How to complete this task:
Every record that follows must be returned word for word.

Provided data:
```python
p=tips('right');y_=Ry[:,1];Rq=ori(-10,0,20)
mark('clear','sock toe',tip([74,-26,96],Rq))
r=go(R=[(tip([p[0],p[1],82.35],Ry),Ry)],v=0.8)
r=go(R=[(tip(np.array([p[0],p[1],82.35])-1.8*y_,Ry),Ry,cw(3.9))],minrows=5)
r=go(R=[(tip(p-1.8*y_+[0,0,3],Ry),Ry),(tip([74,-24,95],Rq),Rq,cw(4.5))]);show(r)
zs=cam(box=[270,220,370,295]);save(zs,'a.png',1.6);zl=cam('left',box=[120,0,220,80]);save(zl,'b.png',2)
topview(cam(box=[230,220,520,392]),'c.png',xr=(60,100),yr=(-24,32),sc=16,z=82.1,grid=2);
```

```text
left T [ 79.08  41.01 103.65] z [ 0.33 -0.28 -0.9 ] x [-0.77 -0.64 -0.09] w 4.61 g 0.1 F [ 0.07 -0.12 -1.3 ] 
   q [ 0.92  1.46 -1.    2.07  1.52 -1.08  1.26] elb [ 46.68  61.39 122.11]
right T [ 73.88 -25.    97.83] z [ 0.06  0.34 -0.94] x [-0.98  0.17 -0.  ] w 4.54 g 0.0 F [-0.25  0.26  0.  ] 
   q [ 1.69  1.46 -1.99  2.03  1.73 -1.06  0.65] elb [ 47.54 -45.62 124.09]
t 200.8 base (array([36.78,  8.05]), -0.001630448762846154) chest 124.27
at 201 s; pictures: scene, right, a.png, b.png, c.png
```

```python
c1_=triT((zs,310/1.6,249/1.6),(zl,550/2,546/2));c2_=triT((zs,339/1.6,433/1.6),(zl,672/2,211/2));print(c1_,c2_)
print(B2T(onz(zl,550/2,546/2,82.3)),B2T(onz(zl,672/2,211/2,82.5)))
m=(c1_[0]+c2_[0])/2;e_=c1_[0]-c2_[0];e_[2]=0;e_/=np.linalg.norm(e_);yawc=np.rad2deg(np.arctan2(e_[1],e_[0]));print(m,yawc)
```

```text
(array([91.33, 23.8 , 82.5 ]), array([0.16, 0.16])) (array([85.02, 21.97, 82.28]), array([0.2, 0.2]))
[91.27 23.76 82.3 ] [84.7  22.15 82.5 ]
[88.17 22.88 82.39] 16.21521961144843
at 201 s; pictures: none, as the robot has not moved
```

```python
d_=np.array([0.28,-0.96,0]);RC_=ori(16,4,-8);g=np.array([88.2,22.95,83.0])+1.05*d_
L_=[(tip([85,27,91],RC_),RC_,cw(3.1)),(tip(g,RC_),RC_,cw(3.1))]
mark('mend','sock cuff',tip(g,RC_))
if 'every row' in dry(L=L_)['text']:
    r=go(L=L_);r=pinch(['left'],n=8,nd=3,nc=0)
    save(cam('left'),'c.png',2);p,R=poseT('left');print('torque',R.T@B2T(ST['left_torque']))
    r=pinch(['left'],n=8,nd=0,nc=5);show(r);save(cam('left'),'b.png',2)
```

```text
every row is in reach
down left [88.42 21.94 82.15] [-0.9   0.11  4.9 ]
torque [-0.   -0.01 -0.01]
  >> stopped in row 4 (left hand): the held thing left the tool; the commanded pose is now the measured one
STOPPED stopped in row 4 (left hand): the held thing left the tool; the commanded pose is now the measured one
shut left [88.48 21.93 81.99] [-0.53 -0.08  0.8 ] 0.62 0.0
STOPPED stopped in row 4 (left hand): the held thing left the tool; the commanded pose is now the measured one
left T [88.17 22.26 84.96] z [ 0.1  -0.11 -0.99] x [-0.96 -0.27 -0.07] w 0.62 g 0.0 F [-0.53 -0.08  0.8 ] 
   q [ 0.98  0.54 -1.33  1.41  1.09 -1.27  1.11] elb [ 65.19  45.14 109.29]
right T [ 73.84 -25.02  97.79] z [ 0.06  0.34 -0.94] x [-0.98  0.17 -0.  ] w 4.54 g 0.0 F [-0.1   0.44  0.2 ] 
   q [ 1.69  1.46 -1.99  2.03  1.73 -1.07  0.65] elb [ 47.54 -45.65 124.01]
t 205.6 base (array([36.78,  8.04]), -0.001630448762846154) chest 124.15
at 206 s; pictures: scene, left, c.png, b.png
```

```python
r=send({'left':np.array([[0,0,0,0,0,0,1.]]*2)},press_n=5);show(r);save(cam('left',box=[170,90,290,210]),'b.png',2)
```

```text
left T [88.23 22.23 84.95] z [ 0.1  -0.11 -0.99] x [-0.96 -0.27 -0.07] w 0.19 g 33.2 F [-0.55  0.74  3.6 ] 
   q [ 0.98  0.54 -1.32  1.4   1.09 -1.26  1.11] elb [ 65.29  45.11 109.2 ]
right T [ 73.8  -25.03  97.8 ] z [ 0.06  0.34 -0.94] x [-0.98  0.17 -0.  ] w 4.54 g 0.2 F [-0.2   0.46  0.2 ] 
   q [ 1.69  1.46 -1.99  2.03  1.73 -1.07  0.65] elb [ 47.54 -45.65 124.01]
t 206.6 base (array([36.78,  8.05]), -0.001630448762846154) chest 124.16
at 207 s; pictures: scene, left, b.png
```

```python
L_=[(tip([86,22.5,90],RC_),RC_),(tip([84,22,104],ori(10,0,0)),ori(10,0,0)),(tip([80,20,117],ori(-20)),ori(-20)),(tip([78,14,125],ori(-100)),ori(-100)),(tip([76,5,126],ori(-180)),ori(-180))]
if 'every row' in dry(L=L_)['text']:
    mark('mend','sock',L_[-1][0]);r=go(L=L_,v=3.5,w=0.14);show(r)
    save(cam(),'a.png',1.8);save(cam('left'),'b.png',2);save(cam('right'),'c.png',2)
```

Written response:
```python
p=tips('right');y_=Ry[:,1];Rq=ori(-10,0,20)
mark('clear','sock toe',tip([74,-26,96],Rq))
r=go(R=[(tip([p[0],p[1],82.35],Ry),Ry)],v=0.8)
r=go(R=[(tip(np.array([p[0],p[1],82.35])-1.8*y_,Ry),Ry,cw(3.9))],minrows=5)
r=go(R=[(tip(p-1.8*y_+[0,0,3],Ry),Ry),(tip([74,-24,95],Rq),Rq,cw(4.5))]);show(r)
zs=cam(box=[270,220,370,295]);save(zs,'a.png',1.6);zl=cam('left',box=[120,0,220,80]);save(zl,'b.png',2)
topview(cam(box=[230,220,520,392]),'c.png',xr=(60,100),yr=(-24,32),sc=16,z=82.1,grid=2);
```

```text
left T [ 79.08  41.01 103.65] z [ 0.33 -0.28 -0.9 ] x [-0.77 -0.64 -0.09] w 4.61 g 0.1 F [ 0.07 -0.12 -1.3 ] 
   q [ 0.92  1.46 -1.    2.07  1.52 -1.08  1.26] elb [ 46.68  61.39 122.11]
right T [ 73.88 -25.    97.83] z [ 0.06  0.34 -0.94] x [-0.98  0.17 -0.  ] w 4.54 g 0.0 F [-0.25  0.26  0.  ] 
   q [ 1.69  1.46 -1.99  2.03  1.73 -1.06  0.65] elb [ 47.54 -45.62 124.09]
t 200.8 base (array([36.78,  8.05]), -0.001630448762846154) chest 124.27
at 201 s; pictures: scene, right, a.png, b.png, c.png
```

```python
c1_=triT((zs,310/1.6,249/1.6),(zl,550/2,546/2));c2_=triT((zs,339/1.6,433/1.6),(zl,672/2,211/2));print(c1_,c2_)
print(B2T(onz(zl,550/2,546/2,82.3)),B2T(onz(zl,672/2,211/2,82.5)))
m=(c1_[0]+c2_[0])/2;e_=c1_[0]-c2_[0];e_[2]=0;e_/=np.linalg.norm(e_);yawc=np.rad2deg(np.arctan2(e_[1],e_[0]));print(m,yawc)
```

```text
(array([91.33, 23.8 , 82.5 ]), array([0.16, 0.16])) (array([85.02, 21.97, 82.28]), array([0.2, 0.2]))
[91.27 23.76 82.3 ] [84.7  22.15 82.5 ]
[88.17 22.88 82.39] 16.21521961144843
at 201 s; pictures: none, as the robot has not moved
```

```python
d_=np.array([0.28,-0.96,0]);RC_=ori(16,4,-8);g=np.array([88.2,22.95,83.0])+1.05*d_
L_=[(tip([85,27,91],RC_),RC_,cw(3.1)),(tip(g,RC_),RC_,cw(3.1))]
mark('mend','sock cuff',tip(g,RC_))
if 'every row' in dry(L=L_)['text']:
    r=go(L=L_);r=pinch(['left'],n=8,nd=3,nc=0)
    save(cam('left'),'c.png',2);p,R=poseT('left');print('torque',R.T@B2T(ST['left_torque']))
    r=pinch(['left'],n=8,nd=0,nc=5);show(r);save(cam('left'),'b.png',2)
```

```text
every row is in reach
down left [88.42 21.94 82.15] [-0.9   0.11  4.9 ]
torque [-0.   -0.01 -0.01]
  >> stopped in row 4 (left hand): the held thing left the tool; the commanded pose is now the measured one
STOPPED stopped in row 4 (left hand): the held thing left the tool; the commanded pose is now the measured one
shut left [88.48 21.93 81.99] [-0.53 -0.08  0.8 ] 0.62 0.0
STOPPED stopped in row 4 (left hand): the held thing left the tool; the commanded pose is now the measured one
left T [88.17 22.26 84.96] z [ 0.1  -0.11 -0.99] x [-0.96 -0.27 -0.07] w 0.62 g 0.0 F [-0.53 -0.08  0.8 ] 
   q [ 0.98  0.54 -1.33  1.41  1.09 -1.27  1.11] elb [ 65.19  45.14 109.29]
right T [ 73.84 -25.02  97.79] z [ 0.06  0.34 -0.94] x [-0.98  0.17 -0.  ] w 4.54 g 0.0 F [-0.1   0.44  0.2 ] 
   q [ 1.69  1.46 -1.99  2.03  1.73 -1.07  0.65] elb [ 47.54 -45.65 124.01]
t 205.6 base (array([36.78,  8.04]), -0.001630448762846154) chest 124.15
at 206 s; pictures: scene, left, c.png, b.png
```

```python
r=send({'left':np.array([[0,0,0,0,0,0,1.]]*2)},press_n=5);show(r);save(cam('left',box=[170,90,290,210]),'b.png',2)
```

```text
left T [88.23 22.23 84.95] z [ 0.1  -0.11 -0.99] x [-0.96 -0.27 -0.07] w 0.19 g 33.2 F [-0.55  0.74  3.6 ] 
   q [ 0.98  0.54 -1.32  1.4   1.09 -1.26  1.11] elb [ 65.29  45.11 109.2 ]
right T [ 73.8  -25.03  97.8 ] z [ 0.06  0.34 -0.94] x [-0.98  0.17 -0.  ] w 4.54 g 0.2 F [-0.2   0.46  0.2 ] 
   q [ 1.69  1.46 -1.99  2.03  1.73 -1.07  0.65] elb [ 47.54 -45.65 124.01]
t 206.6 base (array([36.78,  8.05]), -0.001630448762846154) chest 124.16
at 207 s; pictures: scene, left, b.png
```

```python
L_=[(tip([86,22.5,90],RC_),RC_),(tip([84,22,104],ori(10,0,0)),ori(10,0,0)),(tip([80,20,117],ori(-20)),ori(-20)),(tip([78,14,125],ori(-100)),ori(-100)),(tip([76,5,126],ori(-180)),ori(-180))]
if 'every row' in dry(L=L_)['text']:
    mark('mend','sock',L_[-1][0]);r=go(L=L_,v=3.5,w=0.14);show(r)
    save(cam(),'a.png',1.8);save(cam('left'),'b.png',2);save(cam('right'),'c.png',2)
```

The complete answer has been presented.